Новые веяния — удел храбрецов избранных. Первое дело воеводы — не трусить, вступить в сражение, а потом — разберёмся.
— Дозвольте, бояре, открыть заседание Совета по важному ноне для Отечества... вопросу, — заговорил Михаил Романовский, — избрание на царствование, гм, нового Государя. Покойный самодержец наследников по мужской линии, гм-м, не оставил. Закон вручает нам право, вельможи, самим... порешать сей вопрос.
Двое подьячих в малиновых кафтанах навострили перья, смочили кончики чернилами, приготовились вершить registrum кандидатов на царский Трон. Иван Ташков замолвил слово за главу Торгового приказа, достопочтенного боярина Фёдора Ивановича Калганова. Волынов князю Никите Васильевичу Милосельскому выказал уважение — поднял за него руку. Подьячий заскрипел пером: “Милосельский Н. В., князь”. Для отвода глаз калгановская стая провернула комедь: Белозерский поднял руку за боярина Дмитрия Вяземского. Неожиданно для вельмож, старик Михаил Романовский, глава государева Собрания, выдвинул кандидатом на Трон сына Фёдора, вечно хворого и недалёкого разумом молодца, постоянно пропускавшего заседания Боярского Совета из-за своих многочисленных болезней. Старик Батурлин поднял десницу за Андрея Толстова, знатного боярина, ещё одного прямого потомка князя Рориха. Более охотников до Всероссийского Престола не сыскалось.
Фёдор Калганов, Никита Милосельский, Димитрий Вяземской, сын первого вельможи Федька Романовский, Андрей Толстов. Великолепная пятёрка, благородный за благородным, лучшие из достойных... За пустым Троном на тёмно-ореховой стене разместилось огромное полотнище с ликом Спасителя и с полыхающей у неё рудожёлтым огоньком лампадой. Золочёные подсвечники с длинными и толстыми свечами, вонзёнными в подставки, света не источали. Липневая жара, зной, томление, ожидание. Солнечные лучи, как вражьи нюхачи, скользили внутрь помещения, даря щедрый свет Думной Палате. Боярин Андрей Белозерский единственный из вельмож кто сидел на лавке при высокой горлатной шапке на знатной башке. Остальные мужи накрыли головы тафьями. Белозерский страдал, мучился, истекал по́том, рискуя в очередной раз испоганить пол Думной Палаты вонючей кашицей, но сдаваться упрямец не желал. На заседании государева Собрания по чести сидеть только при горлатной шапке, иначе — позор. Старина требует жертв. Лучше будет изблеваться чем опозорить голову подлой тафьёй, — рассуждал поборник традиций, боярин Андрей Белозерский, — да и сидеть тут недолго нам. Делов то: почесали языками, погрели уши, десницы вскинули. И благослови Святейший Митрополит на славное царствование нового Государя — Фёдора Ивановича...
Михаил Романовский откашлялся в кулак. Пора переходить к этим, как его, прениям. Глупость какая, — рассуждал глава Собрания, — по чести судить, по старине и всем славным устоям, так Боярский Совет — это вам не новгородское вече, не горлодёр окаянный, не место для споров.
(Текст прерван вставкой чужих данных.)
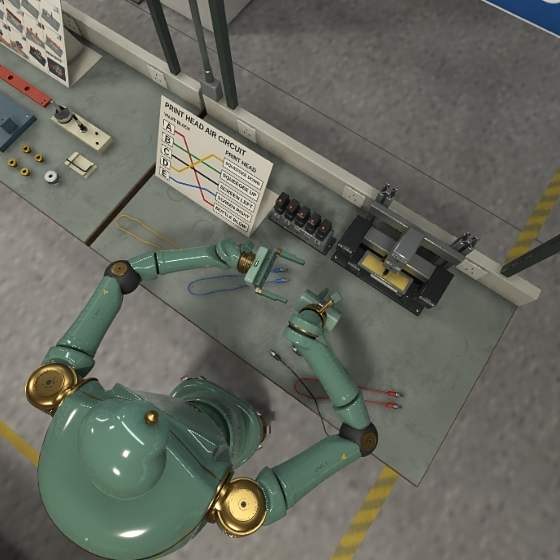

Царь повелел — бояре поделились соображениями — Властитель порешил — порядок. А сейчас придётся драть глотки. Возможно, сызнова начнут друг дружке щипать бороды. У входных дверей замерли в карауле двое рынд в белоснежных кафтанах, как ангелы-охранители.
“Авось справимся...” — перекрестился Михаил Романовский.
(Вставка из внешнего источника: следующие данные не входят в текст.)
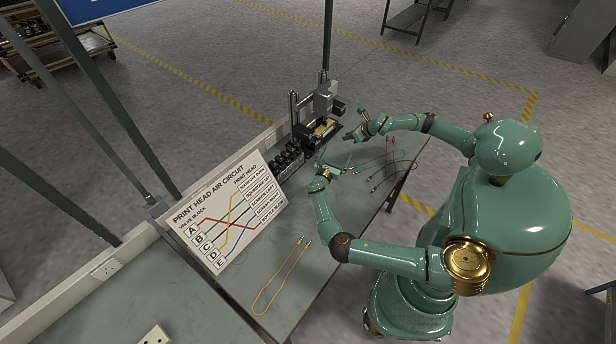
С лавки поднялся окольничий Иван Артемьевич Ташков. Мучитель своих холопов, как неумелый гусляр, завёл заунывную песнь, воздающую хвалу славному сыну отца, вседостойному Фёдору Ивановичу Калганову...
Кому доведётся ладьёй государевой править, а иным: безобразить, бесчинствовать, грабить...
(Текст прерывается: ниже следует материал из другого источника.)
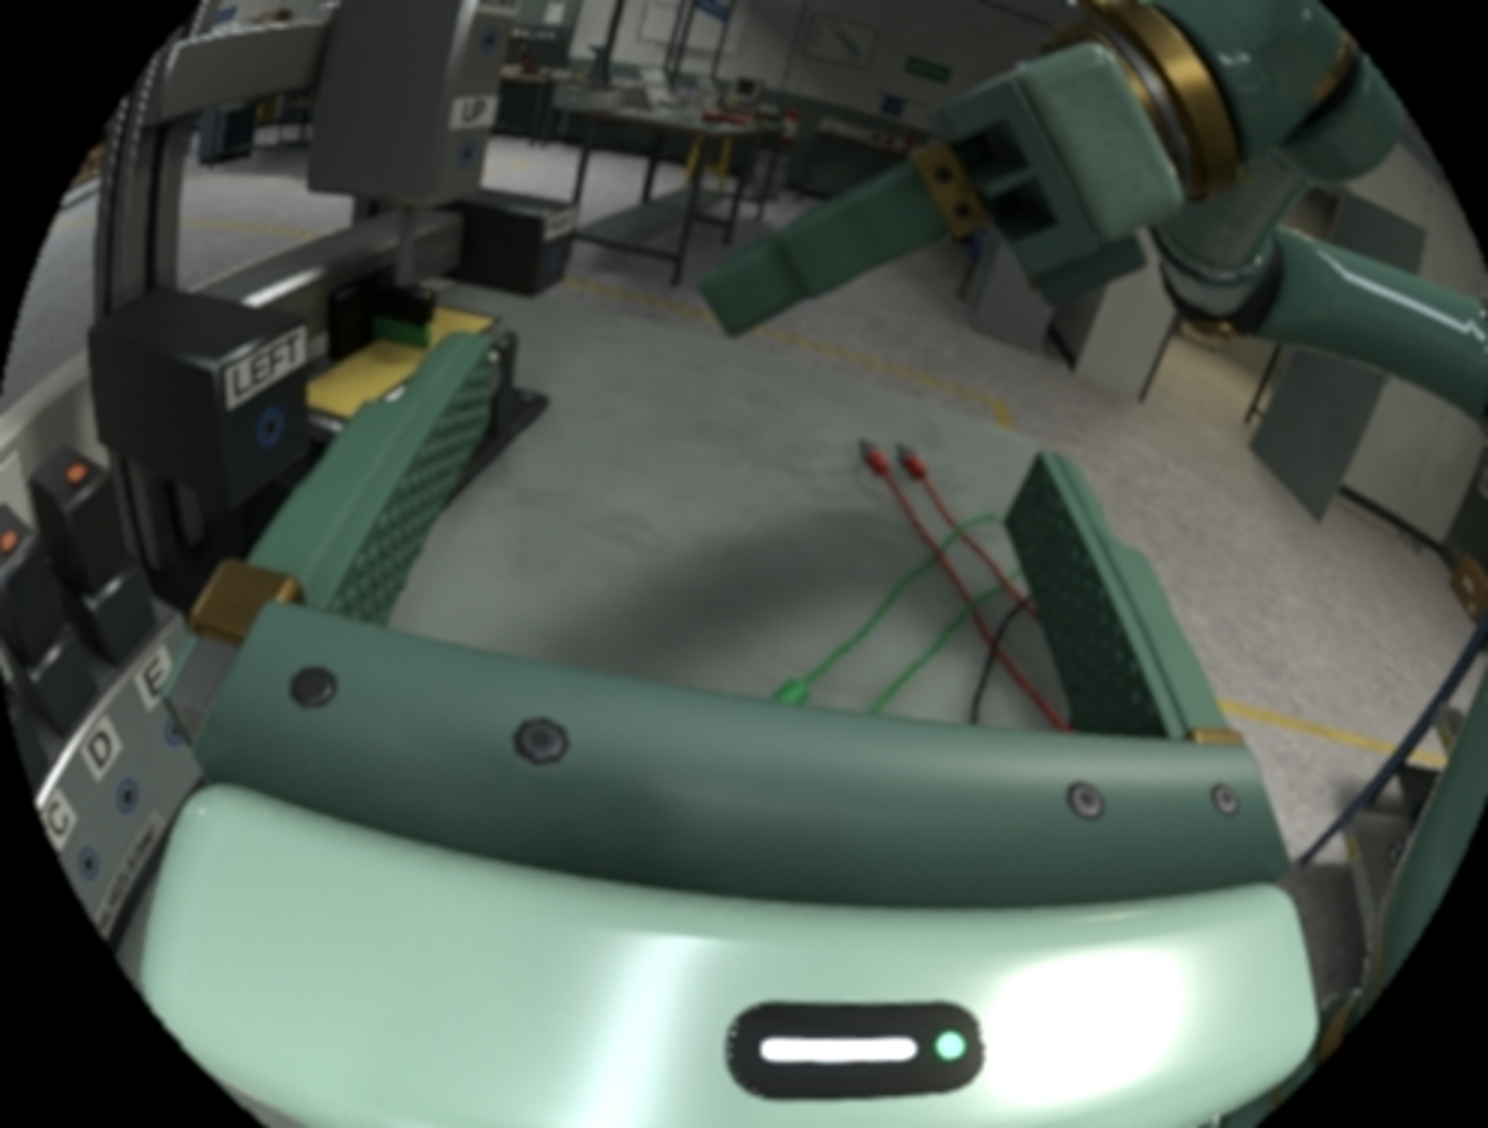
На торг Красивой площади хлынул поток посадского люда... Чёрная толпа заполонила ряды, бесилась, лютовала, сотрясала воздух кольями и рогатинами, громко горланила. Начался открытый грабёж лавок. Купцы, мигом сообразив, что тут надо спасать не товар, а животы, с резвостью поспешили убраться прочь. Куда-то запропастились ярыги и государевы стражники, растворились блюстители порядка, попрятались по щелям, как сверчки, напуганные надвигающимся валом чёрного гнева.